Modern "journalism" is basically just propaganda.
13
@12:

There's real journalism out there. But this isn't it. The real stuff is obscured by all this crap. We need to restore the Fairness Doctrine. Sad to say, a couple of generations have grown up without it, and might not even be aware that such a thing even existed, or even what it was.
14
Over the years, I have probably seen dozens of stories in the Stranger about corporations or billionaires influencing legislation and referendums by hiring signature-gatherers or P.R. firms. I'm sure that if Amazon was using "a social media marketing campaign with 90 people, a couple million dollars behind it", to secretly influence a workplace-safety bill, the Stranger would put that on the front page.

The influence of social media manipulation on the presidential election cannot be "proven" or quantified in the same sense that the influence of racism cannot be "proven" or quantified. But it would be childishly naive to dismiss that influence, or to require an unattainable standard of evidence from those journalists who are covering it. Bear in mind that Trump won the election by a margin of less than 1% in 3 key states. That means that if Russian manipulation moved the needle by just one percent - increasing Trump's vote count by .5% and decreasing Hillary's turnout by .5% - the twitter-bots flipped the election
15
I quit Twitter, Instagram, and all other social media but Facebook that I now look at about once a week, after pairing down my "friends" list and liked pages to fewer than 10, combined.

Haven't you started growing bored with social media? I sure have. It was a fun novelty that became an annoying distraction. I just don't have the time for it.

I expect that in the near future social media will be strictly a venue for marketing bots. It seems well on its way in that that direction now. There are better ways to keep up with people you really care about.
18
@16: Thank you for taking the time to do the research and demonstrate that you realize that you were in error, as Franken is hale and hearty with nary a bruise, splinter nor sticky feather to his name, and serenaded only by whatever XM radio station he prefers.

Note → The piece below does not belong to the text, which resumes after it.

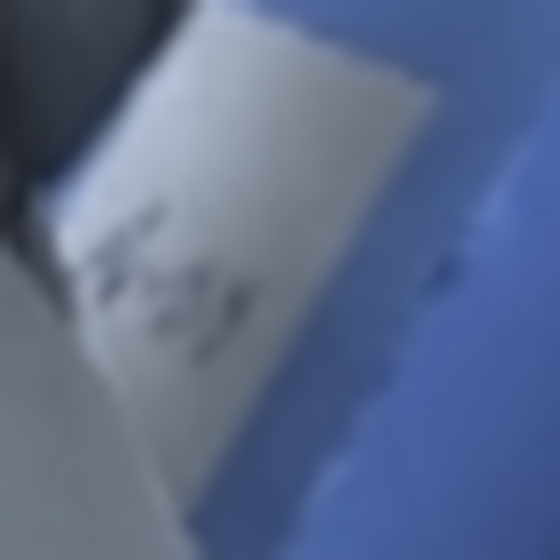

I don't care what they say about you Bub, your ability to admit you were wrong does you credit.
19
Tina Smith is going to serve Minnesota well, help Democrats in the Senate, and get re-elected. All Franken will go back to his wealth and enjoy his freedom and live a long life. He chose to give up the privilege of serving in the Senate rather than serve under a cloud and harm his party.

Al is fine. The Democrats are fine. Minnesota is fine. What's the problem?